P303. Anticardiolipin antibodies as potential serologic markers of thrombosis risk in IBD patients; a pilot study in referral IBD center
M. Crncevic Urek1, M. Majerovic1, S. Cukovic-Cavka1, L. Banfic2, R. Zadro3, M. Brinar1, N. Turk1, Z. Krznaric1, B. Vucelic1, 1Department of Internal medicine, Division of Gastroenterology and hepatology, 2Department of Cardiovascular Diseases, 3Department of laboratory diagnostics, Clinical unit for special and molecular hematology, University Hospital Center Zagreb, Zagreb, Croatia
Anticardiolipin antibodies (ACA) are important serologic markers of several autoimmune diseases, but also may be elevated in other chronic inflammatory states. Available studies vary in assessment of ACA in inflammatory bowel disease, but the true prevalence of ACA in IBD patients (pts) remains unclear. In this study we evaluated the prevalence of ACA in IBD pts with thromboembolic complications (TE), frequently associated with IBD.
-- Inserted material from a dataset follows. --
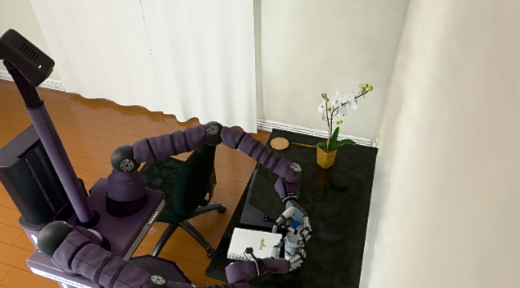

The clinical background of 49 IBD patients with active disease –32 (65%) with Crohn's disease (CD) and 17 (35%) with ulcerative colitis (UC) were analysed prospectively. The diagnosis of TE was confirmed in 9 pts with color doppler ultrasound or CT angiography. Following serologic and genetic prothrombotic risk factors were evaluated in all patients: ACA IgG class (ELISA), Factor V Leiden (FVL) and prothrombin gene factor 20210A (Fll). ACA were grouped as followed: >15 – high positive level; 10–15 equivocal; <10 negative. Patients were phenotyped according to Montreal classification, and disease activity by Crohn's disease activity index (CDAI) and combined clinical and endoscopic criteria for UC patients.
There were 9 pts (19%) with TE complications in our IBD cohort; among them 7 CD pts (2 pts L2, 4 pts L3, 1 L4) and 2 UC pts with pancolitis. Localisation of TE was as follows: deep vein leg thrombosis had 5 pts and pulmonary TE 4 pts. ACA positivity was defined with a cut off value of 10. ACA IgG was positive in 67% pts with thrombosis, meanwhile in non-thrombosis IBD group ACA was positive in 48%. The level of ACA positivity in IBD-thrombosis group were as follows: high-level positivity was found in 45% pts (3 CD pts, 1 UC patient), equivocal positivity in 22% (1 CD-L4, 1 extensive UC), 3 pts (33%) had negative ACA. In IBD non-thrombosis group (12 CD, 5 UC pts) high level positivity was found in 35% of pts, equivocal positivitiy in 12.5% (5 pts). 53% pts in IBD non-thrombosis group were ACA negative. Only one patient in IBD-thrombosis group had positive Fll. The mean age of TE in high and equivocal ACA group patients was 36 yrs.
The overall positivity of ACA in IBD thrombosis group was 67%. Thrombosis in IBD with ACA positivity was especially present in young patients with serious forms of IBD. There was no association between genetic markers of thrombophilia and risk of IBD-thrombosis. These results suggest the potential role of ACA as a prothromobtic serologic marker of thrombosis risk in IBD, and future investigation in this field should be suggested.